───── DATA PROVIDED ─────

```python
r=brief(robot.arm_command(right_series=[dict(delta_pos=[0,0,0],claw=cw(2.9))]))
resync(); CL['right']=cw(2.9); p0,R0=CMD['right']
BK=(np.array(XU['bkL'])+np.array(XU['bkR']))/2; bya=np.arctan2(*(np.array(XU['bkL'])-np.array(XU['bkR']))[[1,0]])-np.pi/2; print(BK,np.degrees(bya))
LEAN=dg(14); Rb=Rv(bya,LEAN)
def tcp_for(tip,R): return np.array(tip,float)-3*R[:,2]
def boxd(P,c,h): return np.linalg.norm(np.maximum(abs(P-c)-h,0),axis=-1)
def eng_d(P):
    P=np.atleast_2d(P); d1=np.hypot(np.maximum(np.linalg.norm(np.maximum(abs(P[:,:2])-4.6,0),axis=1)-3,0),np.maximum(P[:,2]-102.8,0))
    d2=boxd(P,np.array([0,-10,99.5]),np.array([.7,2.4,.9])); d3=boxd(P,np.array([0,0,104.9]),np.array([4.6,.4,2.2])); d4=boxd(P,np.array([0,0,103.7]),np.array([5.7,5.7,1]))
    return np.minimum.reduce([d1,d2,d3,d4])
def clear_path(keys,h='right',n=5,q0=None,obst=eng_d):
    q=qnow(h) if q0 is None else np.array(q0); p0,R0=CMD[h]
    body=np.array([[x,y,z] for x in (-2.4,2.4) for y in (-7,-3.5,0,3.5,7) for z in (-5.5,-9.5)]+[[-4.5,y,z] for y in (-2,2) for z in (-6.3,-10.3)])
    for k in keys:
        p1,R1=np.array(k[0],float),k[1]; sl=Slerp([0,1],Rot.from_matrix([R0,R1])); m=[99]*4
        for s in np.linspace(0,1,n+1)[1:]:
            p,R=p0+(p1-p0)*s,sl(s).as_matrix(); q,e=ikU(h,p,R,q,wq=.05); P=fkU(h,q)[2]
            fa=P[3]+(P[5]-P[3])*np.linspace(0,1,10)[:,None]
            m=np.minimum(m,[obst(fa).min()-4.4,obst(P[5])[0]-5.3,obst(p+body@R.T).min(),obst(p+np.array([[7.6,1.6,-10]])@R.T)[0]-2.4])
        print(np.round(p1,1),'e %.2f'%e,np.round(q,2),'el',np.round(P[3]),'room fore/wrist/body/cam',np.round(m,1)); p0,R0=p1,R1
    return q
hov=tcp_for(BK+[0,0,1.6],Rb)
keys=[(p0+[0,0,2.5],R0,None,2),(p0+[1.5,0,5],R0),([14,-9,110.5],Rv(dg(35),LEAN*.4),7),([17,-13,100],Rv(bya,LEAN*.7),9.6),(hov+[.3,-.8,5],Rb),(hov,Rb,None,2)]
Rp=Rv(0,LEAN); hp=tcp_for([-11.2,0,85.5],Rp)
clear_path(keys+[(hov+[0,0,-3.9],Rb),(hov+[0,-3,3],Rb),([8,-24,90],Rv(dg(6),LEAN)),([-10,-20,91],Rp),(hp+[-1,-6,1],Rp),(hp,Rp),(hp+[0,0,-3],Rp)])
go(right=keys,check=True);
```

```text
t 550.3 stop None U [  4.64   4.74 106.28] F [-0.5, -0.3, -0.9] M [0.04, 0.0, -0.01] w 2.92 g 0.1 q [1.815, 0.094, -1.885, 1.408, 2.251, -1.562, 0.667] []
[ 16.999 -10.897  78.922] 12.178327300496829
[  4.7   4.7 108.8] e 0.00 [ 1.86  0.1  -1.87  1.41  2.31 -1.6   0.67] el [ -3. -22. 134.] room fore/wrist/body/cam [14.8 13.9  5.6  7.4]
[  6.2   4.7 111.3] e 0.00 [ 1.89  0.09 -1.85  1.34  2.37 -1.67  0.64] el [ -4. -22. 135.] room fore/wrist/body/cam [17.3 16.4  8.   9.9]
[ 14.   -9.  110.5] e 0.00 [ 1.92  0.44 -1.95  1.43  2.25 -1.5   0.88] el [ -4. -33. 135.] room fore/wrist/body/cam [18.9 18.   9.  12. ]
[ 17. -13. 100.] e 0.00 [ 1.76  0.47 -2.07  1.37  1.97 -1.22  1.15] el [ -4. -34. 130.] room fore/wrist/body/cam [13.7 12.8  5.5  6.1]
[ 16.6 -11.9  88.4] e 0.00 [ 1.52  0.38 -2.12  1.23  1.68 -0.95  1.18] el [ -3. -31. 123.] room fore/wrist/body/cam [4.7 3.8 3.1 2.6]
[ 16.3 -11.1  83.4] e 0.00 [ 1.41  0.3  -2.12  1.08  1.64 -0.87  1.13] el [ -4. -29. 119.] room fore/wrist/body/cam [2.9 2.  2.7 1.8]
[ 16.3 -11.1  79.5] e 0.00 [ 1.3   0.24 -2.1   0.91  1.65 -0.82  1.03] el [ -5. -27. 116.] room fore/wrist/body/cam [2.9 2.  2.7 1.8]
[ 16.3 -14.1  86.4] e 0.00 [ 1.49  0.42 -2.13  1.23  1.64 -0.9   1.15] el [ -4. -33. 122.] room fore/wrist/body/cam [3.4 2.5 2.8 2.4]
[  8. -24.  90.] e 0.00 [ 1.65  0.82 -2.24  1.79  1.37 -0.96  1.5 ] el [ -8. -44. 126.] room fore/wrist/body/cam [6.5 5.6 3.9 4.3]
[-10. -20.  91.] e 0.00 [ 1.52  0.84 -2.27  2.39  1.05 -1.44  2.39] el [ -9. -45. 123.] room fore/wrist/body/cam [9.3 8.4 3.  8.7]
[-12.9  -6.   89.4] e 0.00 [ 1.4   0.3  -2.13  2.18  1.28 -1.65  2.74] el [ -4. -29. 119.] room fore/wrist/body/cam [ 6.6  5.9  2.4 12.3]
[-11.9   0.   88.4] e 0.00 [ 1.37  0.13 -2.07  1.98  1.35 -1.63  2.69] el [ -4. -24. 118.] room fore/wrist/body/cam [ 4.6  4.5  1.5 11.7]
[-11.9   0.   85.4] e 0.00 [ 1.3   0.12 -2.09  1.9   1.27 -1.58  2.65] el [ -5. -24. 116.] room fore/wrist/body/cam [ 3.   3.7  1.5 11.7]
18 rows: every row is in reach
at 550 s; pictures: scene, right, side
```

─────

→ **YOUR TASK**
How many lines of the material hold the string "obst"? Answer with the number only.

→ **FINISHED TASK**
2